Meses antes de terminar Cem Anos de Solidão, Gabriel García Márquez amargava sérias dúvidas sobre a qualidade de um romance que se tornaria um clássico da literatura. "Quando li o que tinha escrito", confessou por carta a um amigo, "tive a desmoralizante impressão de estar metido numa aventura que tanto podia ser afortunada quanto catastrófica". Algo pouco conhecido é que García Márquez publicou sete capítulos de Cem Anos de Solidão para aplacar essas dúvidas. E fez isso antes de acabar o livro (o que aconteceu em agosto de 1966) e de assinar o contrato com a Editorial Sudamericana, que firmou em 10 de setembro do mesmo ano. A obra foi lançada em 30 de maio de 1967. Na próxima terça-feira fará 50 anos.
Os sete capítulos foram publicados em jornais e revistas que circulavam em mais de 20 países. Representam mais de um terço do livro, que ao todo tem 20 capítulos. Nem sequer há cópias deles no arquivo pessoal de García Márquez no Harry Ransom Center, no Texas, que abriga seu legado. Para encontrar seu rastro é preciso percorrer bibliotecas na França, Estados Unidos, Colômbia e Espanha.
Os capítulos caíram no esquecimento porque se acreditava que eram idênticos aos publicados na primeira edição, de 1967, do livro. Só que a comparação das versões revela outra realidade. Desde a primeira página há mudanças na linguagem, na estrutura e na descrição dos personagens. Isso dá aos capítulos esquecidos grande valor literário para entender como a obra foi escrita. García Márquez afirmou que tinha queimado as notas e os manuscritos preparatórios depois de receber a primeira cópia do livro.

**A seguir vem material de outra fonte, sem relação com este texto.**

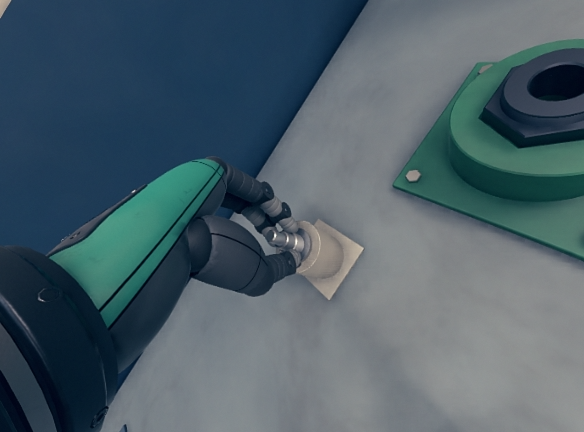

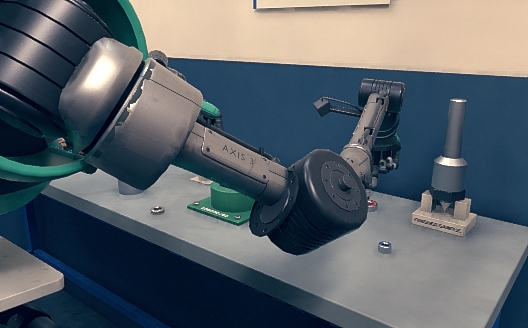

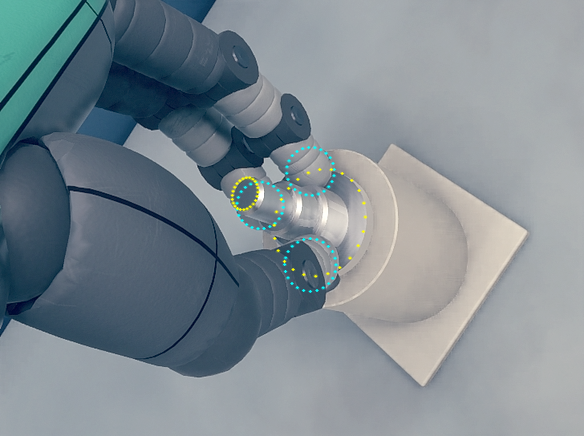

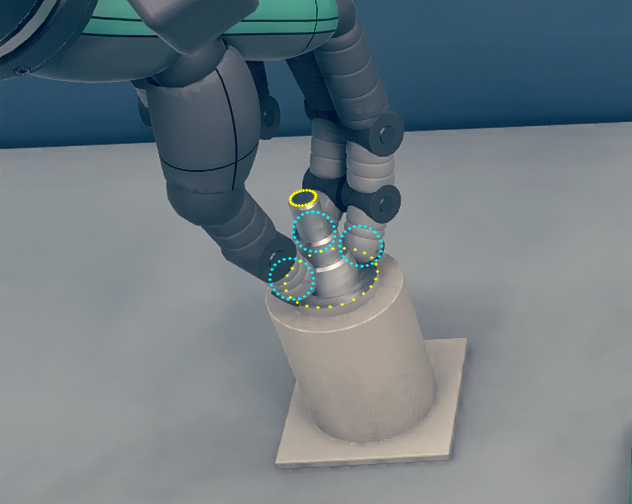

Também há modificações importantes na estrutura geral do livro. Por exemplo, na edição de 1967, a ação destruidora dos cupins, que anuncia o declínio da casa da família Buendía, é descrita mais para o final da obra. Mas na versão de El Espectador, "o cupim minava os alicerces da casa" desde o primeiro capítulo. Referências tão no começo aos insetos davam dramaticidade à futura decadência da casa.

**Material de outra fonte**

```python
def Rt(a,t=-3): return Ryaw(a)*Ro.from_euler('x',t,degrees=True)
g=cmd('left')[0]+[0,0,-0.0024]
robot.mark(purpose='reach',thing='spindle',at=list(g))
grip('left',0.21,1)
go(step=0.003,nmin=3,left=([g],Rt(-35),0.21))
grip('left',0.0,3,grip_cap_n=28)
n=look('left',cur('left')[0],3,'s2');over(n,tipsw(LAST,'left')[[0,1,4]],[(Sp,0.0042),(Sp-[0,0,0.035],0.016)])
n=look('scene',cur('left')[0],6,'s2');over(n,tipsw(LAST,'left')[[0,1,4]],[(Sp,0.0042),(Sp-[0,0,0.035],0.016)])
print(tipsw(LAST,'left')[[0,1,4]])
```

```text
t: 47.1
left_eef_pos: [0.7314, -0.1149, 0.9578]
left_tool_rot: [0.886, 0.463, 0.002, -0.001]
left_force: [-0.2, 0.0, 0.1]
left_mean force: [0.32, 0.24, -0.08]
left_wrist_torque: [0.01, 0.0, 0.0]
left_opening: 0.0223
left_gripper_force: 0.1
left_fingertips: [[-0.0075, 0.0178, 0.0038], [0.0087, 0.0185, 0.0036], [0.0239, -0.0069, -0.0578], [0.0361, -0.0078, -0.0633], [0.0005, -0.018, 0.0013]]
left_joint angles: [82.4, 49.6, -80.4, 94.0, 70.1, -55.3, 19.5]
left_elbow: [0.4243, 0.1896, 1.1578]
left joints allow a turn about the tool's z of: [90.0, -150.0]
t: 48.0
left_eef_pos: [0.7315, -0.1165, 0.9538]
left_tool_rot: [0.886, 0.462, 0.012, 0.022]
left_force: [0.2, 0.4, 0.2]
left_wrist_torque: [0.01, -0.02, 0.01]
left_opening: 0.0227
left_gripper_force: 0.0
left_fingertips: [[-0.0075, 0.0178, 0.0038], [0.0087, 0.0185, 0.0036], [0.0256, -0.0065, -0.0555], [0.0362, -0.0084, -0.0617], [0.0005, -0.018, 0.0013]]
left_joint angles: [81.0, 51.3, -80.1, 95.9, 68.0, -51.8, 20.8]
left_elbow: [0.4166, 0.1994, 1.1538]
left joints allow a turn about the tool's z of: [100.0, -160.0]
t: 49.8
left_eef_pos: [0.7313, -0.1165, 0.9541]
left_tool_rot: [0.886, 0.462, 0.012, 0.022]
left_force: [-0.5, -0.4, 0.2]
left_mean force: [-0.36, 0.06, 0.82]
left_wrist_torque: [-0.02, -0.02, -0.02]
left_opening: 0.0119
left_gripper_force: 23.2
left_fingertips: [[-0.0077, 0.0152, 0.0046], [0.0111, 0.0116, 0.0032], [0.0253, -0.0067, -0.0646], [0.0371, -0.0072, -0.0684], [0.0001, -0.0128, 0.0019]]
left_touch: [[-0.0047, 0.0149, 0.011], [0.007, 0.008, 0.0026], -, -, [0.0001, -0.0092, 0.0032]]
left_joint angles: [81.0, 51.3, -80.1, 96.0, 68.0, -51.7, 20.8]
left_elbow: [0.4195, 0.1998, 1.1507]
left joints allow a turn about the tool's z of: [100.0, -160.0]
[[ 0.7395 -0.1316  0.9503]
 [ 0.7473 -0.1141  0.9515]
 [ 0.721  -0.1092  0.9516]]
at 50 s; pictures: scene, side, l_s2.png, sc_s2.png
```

Na edição definitiva, Macondo é um povoado isolado da civilização, com localização exata desconhecida. Ao contrário, no capítulo de El Espectador, Macondo é localizada com facilidade, pois fazia fronteira "a Oeste com as dunas do rio La Magdalena", na Colômbia. García Márquez suprimiu esse e outros detalhes sobre a localização precisa da cidadezinha para criar no leitor a impressão de que poderia ser um lugarejo típico de qualquer país latino-americano.
O capítulo seguinte que García Márquez testou com os leitores saiu na revista Mundo Nuevo em agosto de 1966. Publicada em Paris, essa revista se tornou a principal vitrine da literatura do boom latino-americano. Seus 6.000 exemplares mensais eram vendidos em 22 países, incluindo Estados Unidos, Holanda, Espanha, Portugal e quase toda a América Latina. Nesse capítulo encontrei 51 diferenças em relação à edição final. Por exemplo, José Arcadio, cuja mãe, Úrsula, temia que nascesse com rabo de porco, veio ao mundo como "um filho saudável", ao passo que na edição final o autor aumenta a dramaticidade ao escrever: "Deu à luz um filho com todas as suas partes humanas".